Mondelez's iconic Cadbury brand has switched up its logo after more than 50 years. Cadbury confirmed to several media houses that it spent less than £500,000 (SG$878,850) for the logo change after initial rumours placed the number at £1 million. A Cadbury spokesperson confirmed to Marketing that the cost of this work was "nowhere near" the £1million figure that has recently been suggested and reported in the press.
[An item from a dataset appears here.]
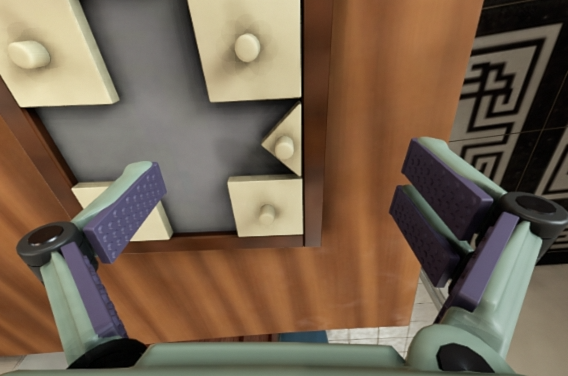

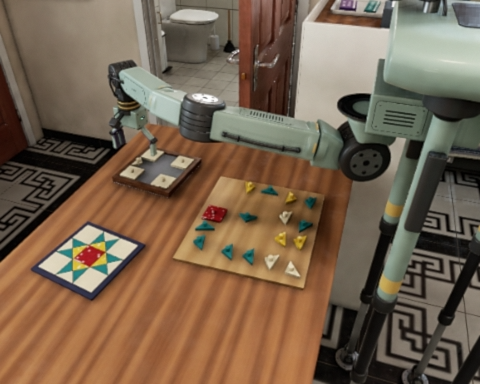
According to Cadbury, the new identity is intended to be a celebration of the brand’s "inherent generous" spirit whilst incorporating a distinctive and modern twist. The new elevated packaging includes a redrawn wordmark, new iconography and typography, making the look and feel more natural, authentic, and high quality.
Despite spending a significant amount on the rebrand, many netizens, with untrained designer eyes, were not able to distinguish the difference at first glance. But here's the breakdown, the old logo has a thicker stroke as compared to the new logo which represents a more cursive signed signature. Meanwhile, a closer look also reveals that the letter "u" is clearly defined in the new logo as opposed to the old one.
Old logo and packaging:
Currently, the new brand identity is set to launch first in Australia in May, followed by the UK and Ireland, South Africa and Malaysia later in the year, with further markets launching at the beginning of 2021.The branding agency behind Cadbury's rebranding efforts is said to be Bulletproof, which has since uploaded all of Cadbury's new rebranding collaterals on its own website.
According to Cadbury, the brand was reinvigorating itself as a progressive brand, and as such bearing the signature of founder John Cadbury himself. However, the use of signature as a brand logo is not new to the confectionary brand.Back in 1921, Cadbury's script logo was based on the signature of William Cadbury, grandson of John Cadbury. The logo later evolved into a thicker stroke and helmed a purple tone for decades.
Renovation of heritage assets
Despite netizens' criticism of the lack of visibility on a rebrand costing hundreds of thousands, branding experts Marketing spoke to lauded Cadbury's brand refresh and coming across as a more authentic brand. According to Graham Hitchmough, regional chief operations officer at Bonsey Design, the packaging balances a renovation of heritage assets with the need for immediate shelf impact and variant navigation. He added that there is wit, craft and pragmatism in the approach which may help Cadbury claw back some lost ground from more mass premium labels.
The packaging balances a renovation of heritage assets with the need for immediate shelf impact and variant navigation.
However, he was quick to add that the furore over the alleged cost of the rebrand and the dominating focus on the change to the signature wordmark is "symptomatic" of how coverage of this type of brand work can be reductive and misinformed. "For a business the size of Cadbury there are a great many contributing factors to the cost of change, but if they get it right – and it looks like they may have done – the rewards will be far greater," he explained.
Agreeing with Hitchmough's view on netizens' reactions over the alleged cost of rebrand, Ambrish Chaudhry, managing strategy director, Superunion Singapore said it is myopic to look at a rebrand as just a logo change. "Often the full impact of a rebranding exercise is not immediately visible. The best rebrands capture the strength of the brand’s heritage and the ambition of the business moving forward, and that gets reflected not only in the logo but also in the brand’s communication, personality, tonality and indeed in the organisation’s culture," he added.
It is myopic to look at a rebrand as just a logo change.
To Chaudhry, in moving from joy to generosity, the Dairy Milk brand is going right back to its roots and the ethos of its storied founder, which according to him, is "sure" way of making the brand come across as more authentic. According to Chaudhry, this could potentially aid Cadbury to stand up against the onslaught of artisanal chocolates and other emerging snacks.
Chaudhry also added that the rebrand also maximises the use of iconic brand elements such as the two milk glasses and the colour purple, and brings the sub-brands visually closer to the Dairy Milk brand while retaining some of its own personality.
"Overall the re-brand adds a fresh new sheen to the brand even as it takes it back to its roots. And as I share a piece of Dairy Milk with my six-year-old daughter while writing this, the brand’s future seems secure because of its respect for its past," he said candidly.